In February 2017, then-Air Force Chief of Staff Gen. Dave Goldfein issued a warning.
Speaking at the Center for Strategic and International Studies in Washington, Goldfein rattled off all the missions the Air Force must undertake: defending the U.S. against attack, operating two legs of the nation’s nuclear triad, projecting air power around the globe and, at the time, defeating the militant group known as the Islamic State.
“Every one of those missions is a growth area,” Goldfein said. “And while these missions have been growing, our Air Force has been getting smaller. ... We’re actually the smallest Air Force we’ve ever been.”
At the time, the service had about 5,500 aircraft in its inventory. Since then, it has shrunk further and is now on track to get smaller still.
The Air Force expects its fleet of fighters, bombers, tankers, cargo planes, drones and other aircraft to dip below 5,000 in fiscal 2025, as retirements of older, worn down and outdated airframes outpace procurement of their replacements. Indeed, the fleet could drop to 4,903 total aircraft next year, but it may yet fall further.
“Right now, the Air Force is as big as it will be,” Maj. Gen. Dave Tabor, director of programs for the service’s Office of the Deputy Chief of Staff for Plans and Programs, said in a March 21 interview. “In light of the budget uncertainties, it’s really difficult to predict exactly what size [the fleet] will be, next year or five years from now.”
The fleet already totals less than one-fifth of its size during its fiscal 1956 peak, when the service had 26,104 aircraft, according to the Mitchell Institute for Aerospace Studies. During that period, the number of F-84 Thunderjet and F-86 Sabre fighters alone exceeded 6,400, far greater than the Air Force’s entire combined fleet of 5,032 airframes in fiscal 2024.
The workforce is smaller as well. The Air Force in fiscal 2025 aims to fall to 320,000 active duty jobs, dropping by about 13,000 billets over the previous five fiscal years. The roles of those airmen are shifting, too, as the service tries to bolster non-flying missions like cyber offense and defense that are key to modern warfare.
The Air Force’s fleet is now 52% bigger than the Navy and Marine Corps’ combined inventory of 3,308 aircraft.
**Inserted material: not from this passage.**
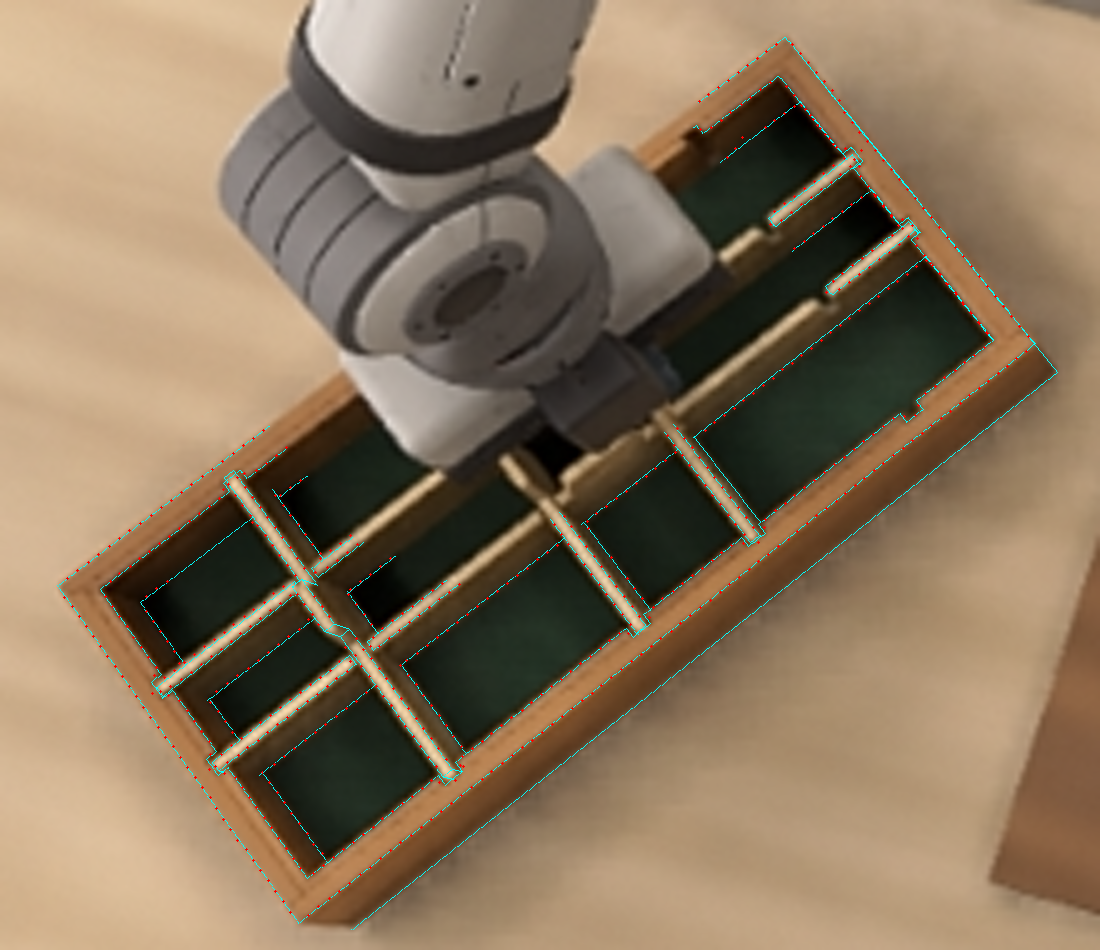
The current Air Force chief of staff, Gen. David Allvin, and other top service officials point to exponential increases in capability among the remaining aircraft — such as striking targets with firepower and precision far beyond that of previous generations — to assuage concerns over the declining number of aircraft.
But the shrinking fleet worries some lawmakers and observers.
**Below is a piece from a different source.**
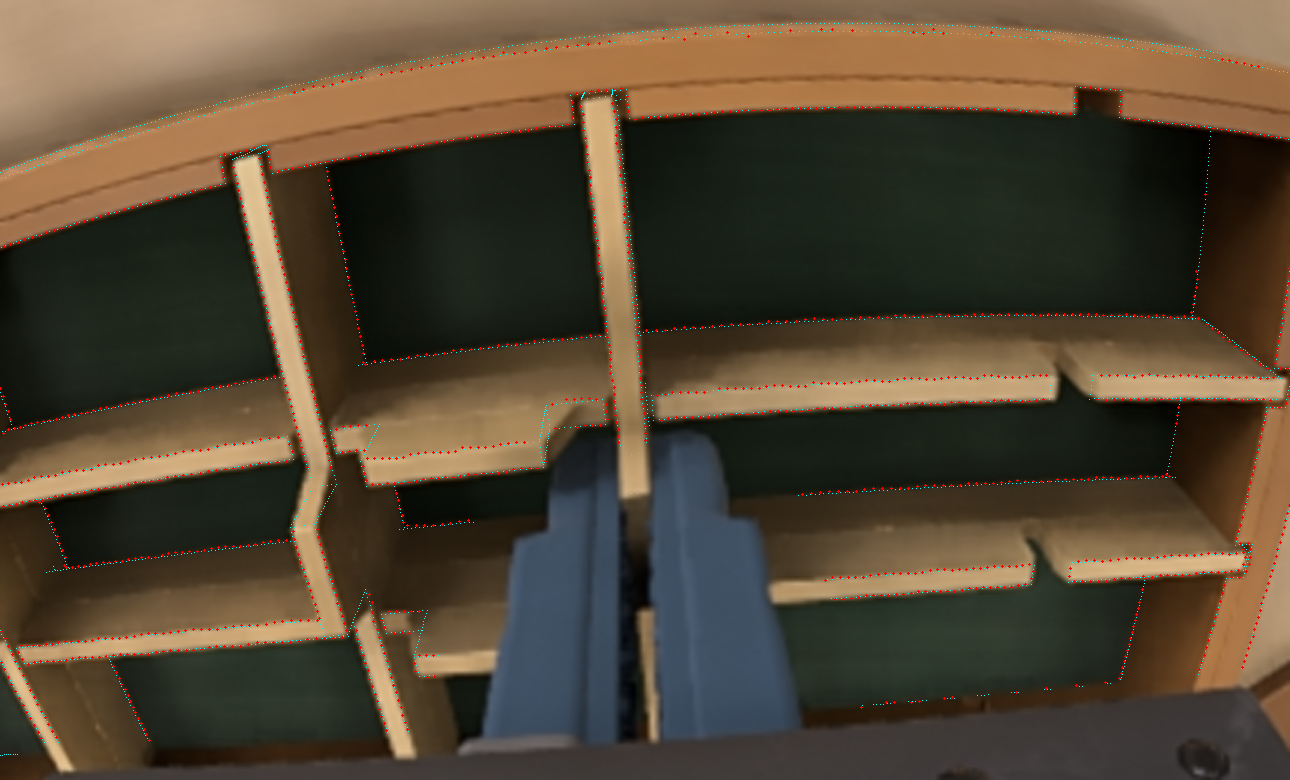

Todd Harrison, a defense analyst at the American Enterprise Institute think tank, said that while modern aircraft do offer more speed, range, stealth and other advantages over previous generations of technology, “the reality is that one plane can only be in one place at a time.”
“For the credibility of our deterrence and our force posture, size still matters,” Harrison told Defense News. “That’s where we’re coming up short.”
“An F-35 deployed over in the Indo-Pacific region is not doing anything to help you in [Europe],” he added.
Heather Penney, a former F-16 pilot and senior resident fellow at the Mitchell Institute for Aerospace Studies, said the Air Force’s fleet dipping below 5,000 is “absolutely a noteworthy number,” with worrying implications for national security and the service’s ability to project power. Once it drops below that mark, she said, it will be harder for the service to argue in favor of bringing it back up.
“The Air Force has reached a critical danger point in my mind regarding its capacity and ability to fulfill what the nation expects of it, and what the other services depend on,” Penney said.
The issue isn’t limited to the service’s strike assets. Lawmakers routinely raise concerns about whether commanders around the globe will lose vital refueling, reconnaissance, battlefield coordination and more capabilities as the Air Force phases out high-demand fleets. Congress has even barred the service from retiring certain airframes until the military proves it can overcome those capability gaps.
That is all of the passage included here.